Back at the plantation we sat in the shed and drank rice beer as Manoj’s helper’s wife cooked pork for us. The helper, also from Tangla, seemed to have a Nepali touch to him, in looks and speech. He was forty years old, a dark, stocky man, and said he had come there eighteen years ago in the year 2000 as a 22-year-old to clear the jungle. There were three committees — in Belsiri, Batasipur, and Hugrajuli — which had given people land at 750 rupees per seet he said, and so they had come and cleared the land. The trees were cut and sold (or burnt for charcoal), fetching about 100 rupees for a cft or cubic feet of timber. They had seen elephants and deer but not tigers. Then his wife had come, leaving their son behind with a relative in Rangiya. Malaria had been present though, the helper said. Nowadays, depending on the land, a seet would go for two to five lakh rupees. People grew kosu, chilly, til, matimah, and mustard on the land. They got about 500 to 700 rupees per year from one tamul gos or betel nut tree. The land was a bit sandy for tea though.

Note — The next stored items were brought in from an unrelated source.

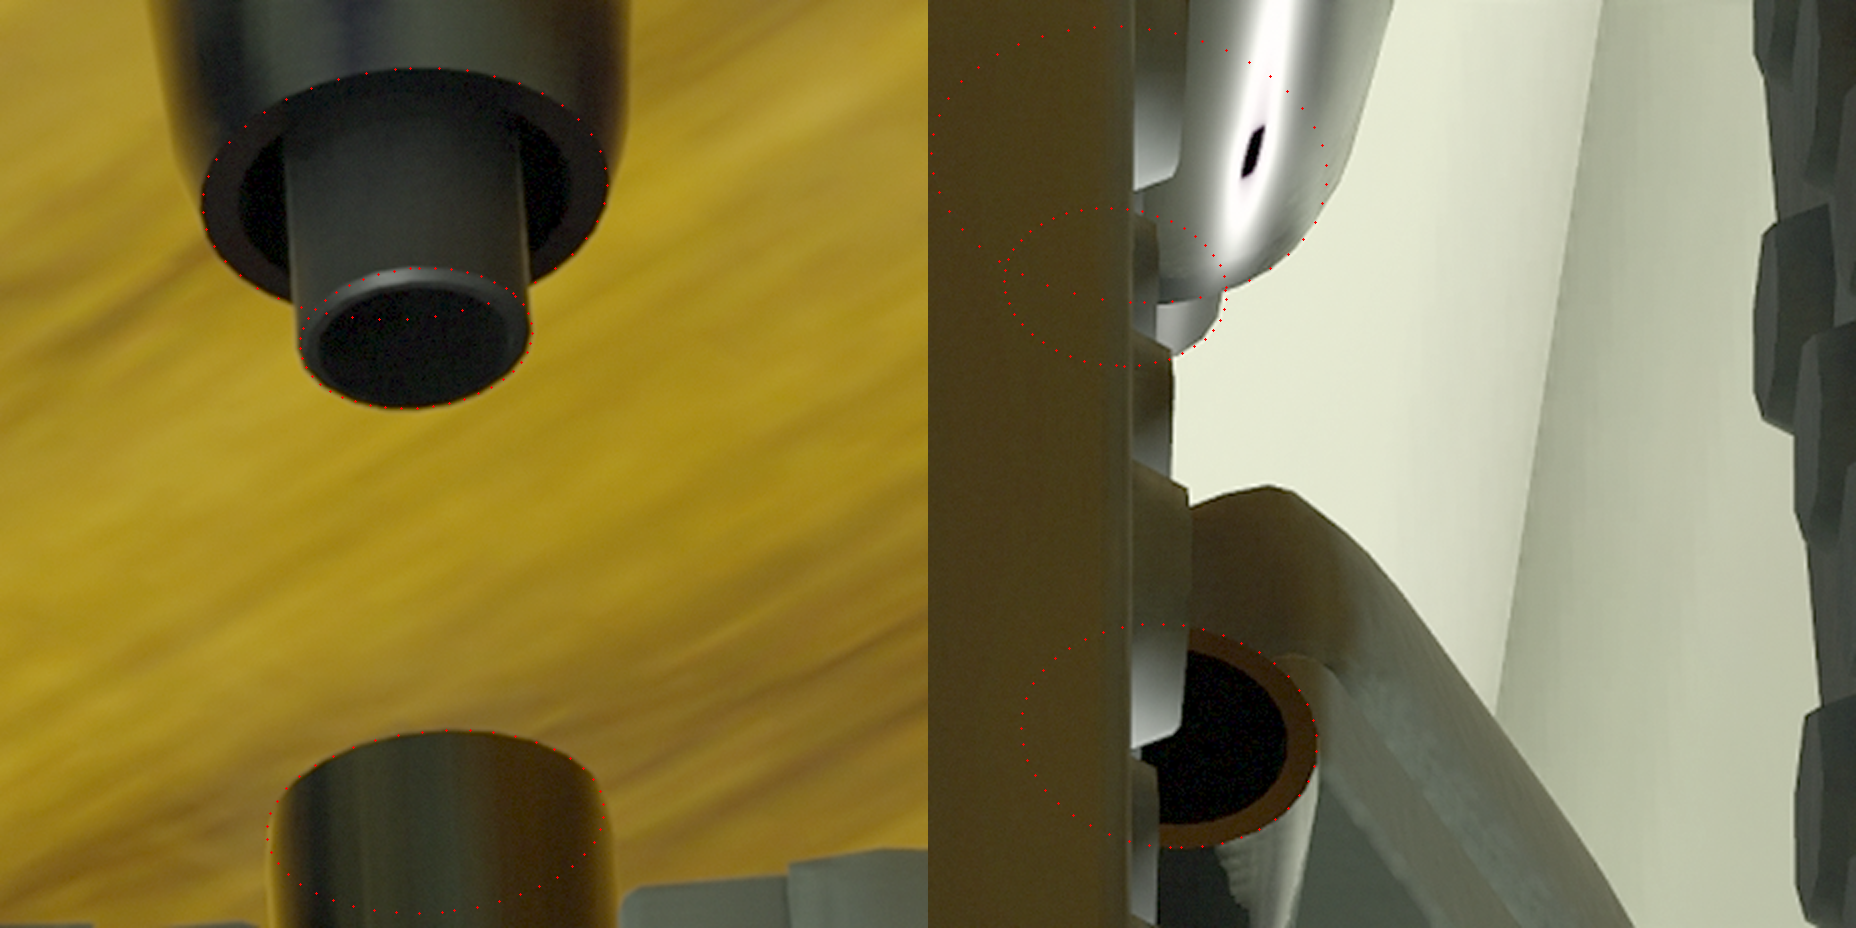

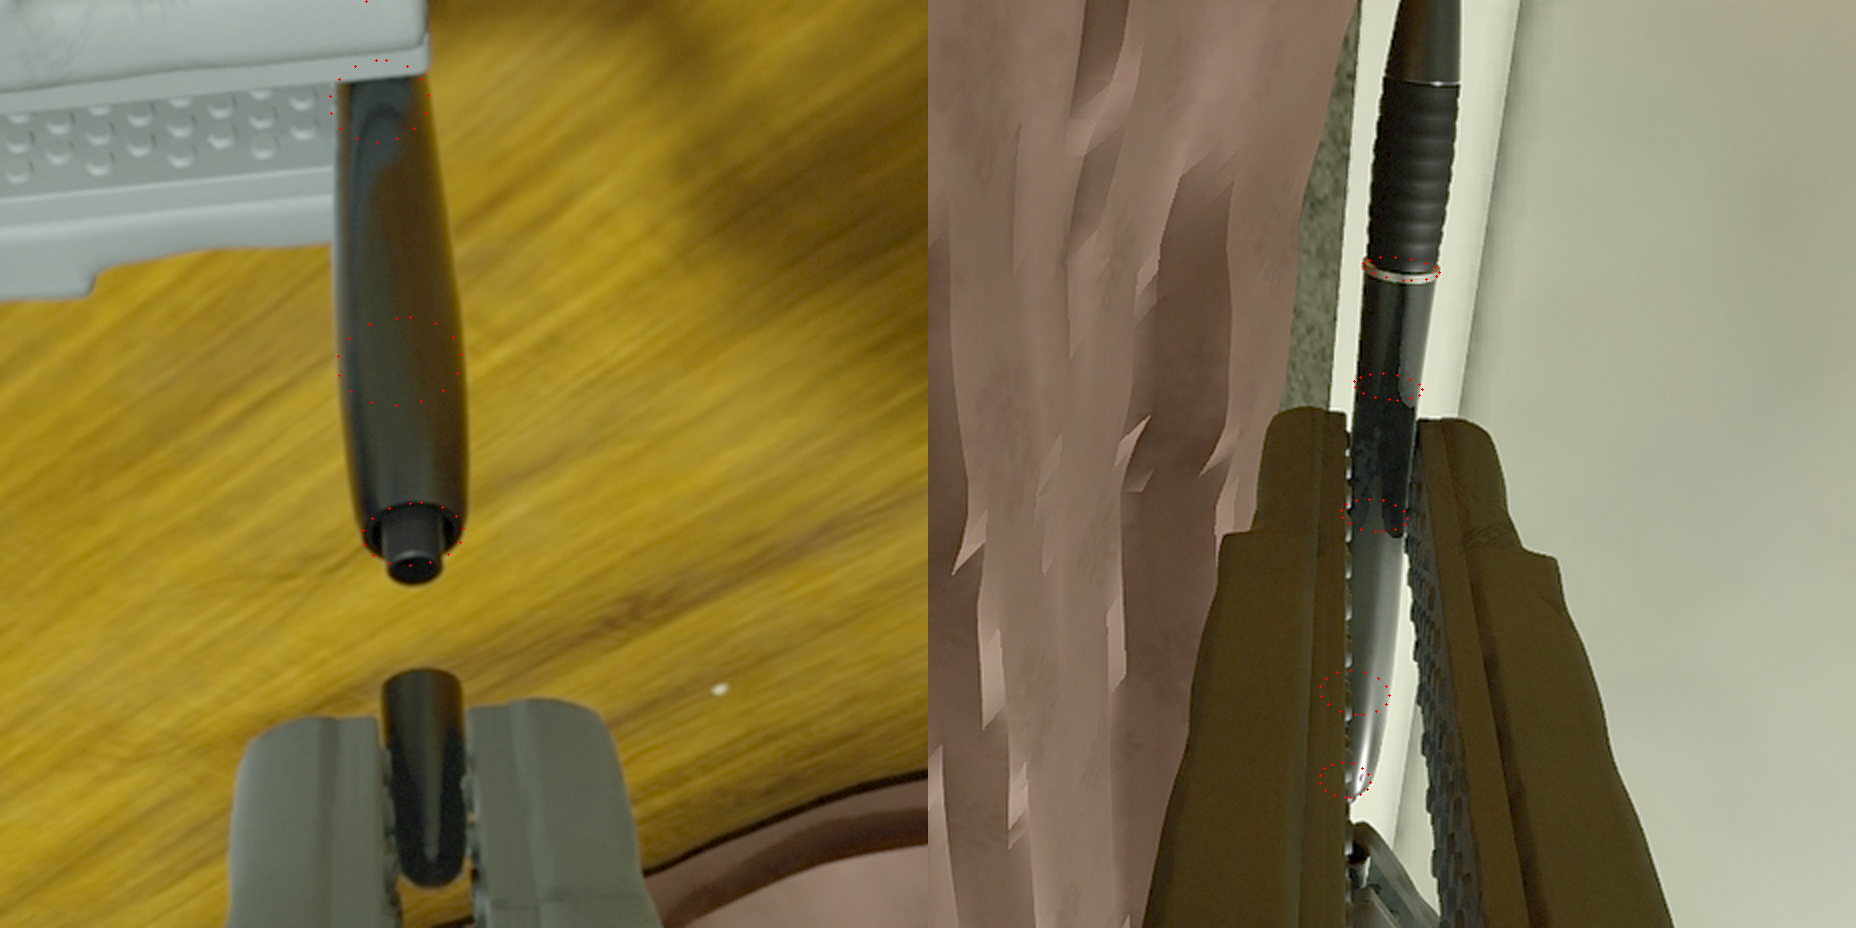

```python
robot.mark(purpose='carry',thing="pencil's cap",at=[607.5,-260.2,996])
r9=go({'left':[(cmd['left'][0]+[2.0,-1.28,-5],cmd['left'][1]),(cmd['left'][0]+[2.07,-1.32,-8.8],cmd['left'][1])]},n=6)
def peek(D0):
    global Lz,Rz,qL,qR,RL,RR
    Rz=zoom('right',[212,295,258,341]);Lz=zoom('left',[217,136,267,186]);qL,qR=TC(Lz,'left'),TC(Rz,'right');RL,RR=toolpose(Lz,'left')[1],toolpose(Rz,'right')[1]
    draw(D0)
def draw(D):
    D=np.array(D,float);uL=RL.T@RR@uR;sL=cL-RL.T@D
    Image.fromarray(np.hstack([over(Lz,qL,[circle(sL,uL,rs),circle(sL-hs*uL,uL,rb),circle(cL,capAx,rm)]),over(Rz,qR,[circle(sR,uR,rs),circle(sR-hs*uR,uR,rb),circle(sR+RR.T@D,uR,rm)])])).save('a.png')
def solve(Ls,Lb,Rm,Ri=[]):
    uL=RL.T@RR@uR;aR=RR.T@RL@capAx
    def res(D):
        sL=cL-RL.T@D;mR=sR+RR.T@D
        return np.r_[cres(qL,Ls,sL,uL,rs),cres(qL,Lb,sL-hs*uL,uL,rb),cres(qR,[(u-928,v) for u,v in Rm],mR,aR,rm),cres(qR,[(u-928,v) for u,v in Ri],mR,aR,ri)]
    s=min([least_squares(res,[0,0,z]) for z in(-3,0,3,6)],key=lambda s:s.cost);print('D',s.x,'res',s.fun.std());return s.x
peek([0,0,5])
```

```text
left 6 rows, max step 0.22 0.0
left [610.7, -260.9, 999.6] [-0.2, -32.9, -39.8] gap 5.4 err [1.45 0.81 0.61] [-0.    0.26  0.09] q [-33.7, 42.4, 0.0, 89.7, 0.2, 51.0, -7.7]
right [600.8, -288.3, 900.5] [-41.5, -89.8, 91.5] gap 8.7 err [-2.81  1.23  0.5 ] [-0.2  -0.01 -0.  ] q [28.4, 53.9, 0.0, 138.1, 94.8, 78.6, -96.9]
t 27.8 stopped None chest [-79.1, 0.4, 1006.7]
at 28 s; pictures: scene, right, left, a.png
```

After a heavy lunch of rice and dal and pork, Manoj told us about his life. It was a strange tale, starting from when he had gone to Bombay to become an actor and taken acting lessons. From lifting weights alongside a now famous actor at a Bandra health club, to running a catering business, and about that one time when he catered for a New Year’s party of about a thousand gay men on Madh Island, he told us about the travails of strugglers like him in Bombay who didn’t make it (he had appeared in a few ads though). He returned to Assam, and set up a tea garden in Tangla, after which he started the rubber plantation. He was threatened over the phone from Myanmar and by the local commander of an insurgent group. The insurgents had demanded 25 lakh rupees, and the Officer-in-Charge (OC) of the Mazbat thana had called Manoj after they had done a phone trace of the threatening phone-call. The insurgent leader from Myanmar had said, people like you should die, we’ll blow you away, and Manoj had told him, then come to my house. He said, “They have guns and want people to follow what they say, but I’m not afraid of them.” He was in his mid-50s, and had returned from Bombay about a decade back, and had even stood for elections with the help of the student body. He had a loud voice, possibly a remnant of his acting classes, and he ridiculed the videos the insurgents had shared showing themselves with bikes and guns.

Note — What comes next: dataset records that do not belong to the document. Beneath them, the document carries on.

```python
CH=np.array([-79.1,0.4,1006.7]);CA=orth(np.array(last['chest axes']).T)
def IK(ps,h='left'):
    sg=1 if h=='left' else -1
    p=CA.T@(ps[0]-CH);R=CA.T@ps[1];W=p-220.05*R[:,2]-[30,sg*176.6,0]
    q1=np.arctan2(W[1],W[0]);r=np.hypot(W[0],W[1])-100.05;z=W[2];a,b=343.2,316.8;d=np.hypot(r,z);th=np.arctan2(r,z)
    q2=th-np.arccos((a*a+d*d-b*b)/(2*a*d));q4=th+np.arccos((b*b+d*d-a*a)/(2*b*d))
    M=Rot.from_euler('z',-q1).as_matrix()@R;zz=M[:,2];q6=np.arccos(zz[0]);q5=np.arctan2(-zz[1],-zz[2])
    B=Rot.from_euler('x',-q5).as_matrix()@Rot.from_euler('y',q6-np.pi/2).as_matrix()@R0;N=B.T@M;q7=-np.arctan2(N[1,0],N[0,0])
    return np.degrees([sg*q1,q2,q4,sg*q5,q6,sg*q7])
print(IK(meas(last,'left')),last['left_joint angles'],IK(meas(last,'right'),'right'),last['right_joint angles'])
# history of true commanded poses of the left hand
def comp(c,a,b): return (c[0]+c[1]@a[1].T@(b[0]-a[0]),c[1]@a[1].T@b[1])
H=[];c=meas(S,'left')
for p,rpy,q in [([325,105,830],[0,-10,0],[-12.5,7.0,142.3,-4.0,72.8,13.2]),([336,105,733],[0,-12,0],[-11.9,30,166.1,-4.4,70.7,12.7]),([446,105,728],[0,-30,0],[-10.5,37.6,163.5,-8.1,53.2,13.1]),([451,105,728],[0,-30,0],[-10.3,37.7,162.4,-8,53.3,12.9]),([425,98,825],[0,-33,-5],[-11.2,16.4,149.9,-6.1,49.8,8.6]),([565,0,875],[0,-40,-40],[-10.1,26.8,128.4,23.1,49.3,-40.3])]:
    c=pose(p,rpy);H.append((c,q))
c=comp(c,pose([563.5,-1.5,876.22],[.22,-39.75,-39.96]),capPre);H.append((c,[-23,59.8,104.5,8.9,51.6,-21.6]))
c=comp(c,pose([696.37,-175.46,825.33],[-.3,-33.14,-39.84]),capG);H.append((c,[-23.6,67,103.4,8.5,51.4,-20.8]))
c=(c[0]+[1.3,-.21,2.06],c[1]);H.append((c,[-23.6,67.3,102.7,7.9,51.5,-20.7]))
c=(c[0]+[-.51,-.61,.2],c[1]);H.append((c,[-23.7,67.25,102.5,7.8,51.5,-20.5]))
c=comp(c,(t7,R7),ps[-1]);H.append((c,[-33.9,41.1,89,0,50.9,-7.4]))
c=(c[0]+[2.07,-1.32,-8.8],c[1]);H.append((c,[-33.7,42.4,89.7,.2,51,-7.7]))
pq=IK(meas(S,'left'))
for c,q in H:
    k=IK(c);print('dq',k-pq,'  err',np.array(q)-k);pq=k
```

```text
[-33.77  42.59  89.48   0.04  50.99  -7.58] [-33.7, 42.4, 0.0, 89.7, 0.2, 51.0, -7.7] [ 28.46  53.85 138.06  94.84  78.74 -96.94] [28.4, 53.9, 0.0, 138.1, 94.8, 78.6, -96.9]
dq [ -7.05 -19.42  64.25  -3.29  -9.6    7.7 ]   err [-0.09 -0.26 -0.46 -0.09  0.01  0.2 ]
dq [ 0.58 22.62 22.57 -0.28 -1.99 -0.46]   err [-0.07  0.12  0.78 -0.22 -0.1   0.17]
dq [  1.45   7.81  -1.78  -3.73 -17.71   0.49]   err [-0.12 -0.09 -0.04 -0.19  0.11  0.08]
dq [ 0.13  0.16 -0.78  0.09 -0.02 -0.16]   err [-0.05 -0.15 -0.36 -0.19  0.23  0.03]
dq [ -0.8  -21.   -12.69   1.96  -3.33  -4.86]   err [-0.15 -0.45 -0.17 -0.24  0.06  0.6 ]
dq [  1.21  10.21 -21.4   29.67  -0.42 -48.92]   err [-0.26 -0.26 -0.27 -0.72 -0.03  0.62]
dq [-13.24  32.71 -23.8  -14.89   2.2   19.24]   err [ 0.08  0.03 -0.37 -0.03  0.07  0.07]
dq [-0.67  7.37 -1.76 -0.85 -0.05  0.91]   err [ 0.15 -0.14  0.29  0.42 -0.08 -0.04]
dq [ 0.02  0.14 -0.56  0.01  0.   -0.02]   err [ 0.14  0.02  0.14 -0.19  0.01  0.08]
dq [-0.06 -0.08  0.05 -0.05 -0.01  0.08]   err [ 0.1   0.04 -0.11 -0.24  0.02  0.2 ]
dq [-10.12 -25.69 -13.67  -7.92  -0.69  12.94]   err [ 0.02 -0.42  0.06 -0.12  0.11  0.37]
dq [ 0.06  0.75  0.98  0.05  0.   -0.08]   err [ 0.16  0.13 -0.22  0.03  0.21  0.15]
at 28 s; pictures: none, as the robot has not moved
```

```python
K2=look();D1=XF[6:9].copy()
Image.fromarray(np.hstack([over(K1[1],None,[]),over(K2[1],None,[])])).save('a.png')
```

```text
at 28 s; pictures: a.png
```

“Who do they think they are, the Taliban?” he asked. “How many mountains are there in Assam to hide?”

Manoj said the surrounding people initially thought he was a fool, but now that tapping was approaching and the money would start coming in, they had already started changing their ideas. Listening to his Bombay stories and an account of a tour to Europe, I thought I could understand where he got his adventurousness and resolve from. At the same time, his views on money, society and cities were somewhat confused. He was in his element where he was.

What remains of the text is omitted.